I started poking around in the webUI source files on the disk to find where the various bits get enabled/disabled and discovered that two variables determine the ssh options for rsync. One variable declares if this NAS is a "home" or "business" product and the other declares whether ryncoverssh is ON or OFF. The product must not be "home" ad must contain TRUE for the other variables for these options to appear in the UI.
I then tried to find out where the values for these variables came from, but was unsuccessful - they probably come from a perl file that's been compressed making them difficult to search.
So the next best thing was to search Google which led me to this:
edit //frontview/ui/resource/html/shares/shareoption_rsync.html ---- <this is for the shares rsync tab>
edit //frontview/ui/resource/html/backup/edtbkup.html ------------- <this is for the backup's edit tab
and replace the first "<script>" in both of these files with the below
--------------------------------------------------
<script>
//Added by me 4-12-09
NasState.ProductMode = 'ssh4home';
NasState.rsyncSshSupport = true;
--------------------------------------------------
So, just mark the product with some mode other than "home" and set rsyncshh to true at the top of each UI html file.
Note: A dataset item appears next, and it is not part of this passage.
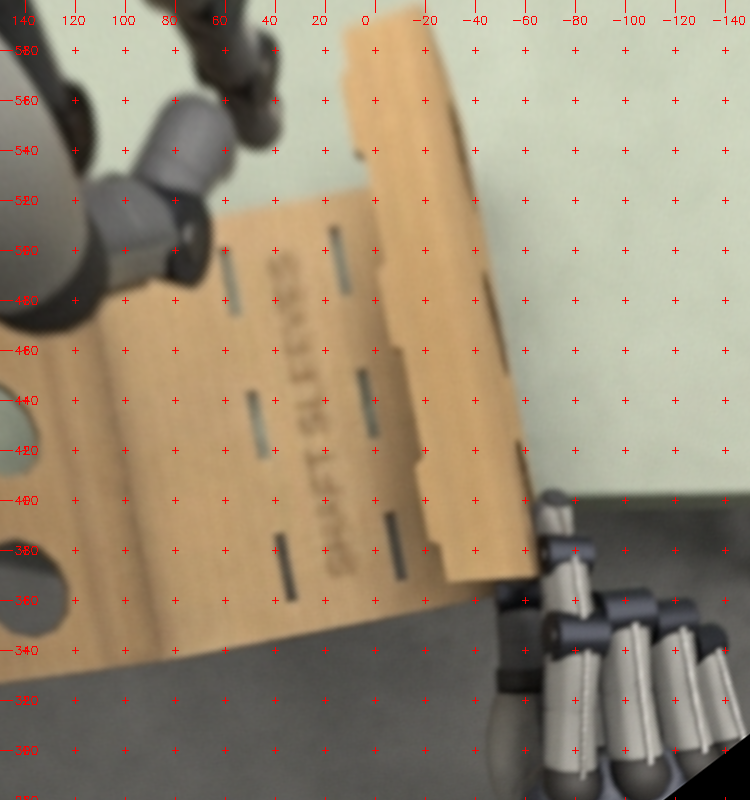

Simple enough.
The newer versions of the files use "NN" instead of "NasState" - and so far the options appear in the UI. Now to see if the logic in the UI is enough to get the underlying code to actually work properly.

Cool, the connection test is working. For Dreamhost, using this UI, you have to supply the path to your directories as "home/userid/sub-dir" where userid is your account ID at Dreamhost. The "~" shortcut often used at the command prompt won't work in the web UI because it's hardcoded to start at the root "/" and append whatever you type into the path.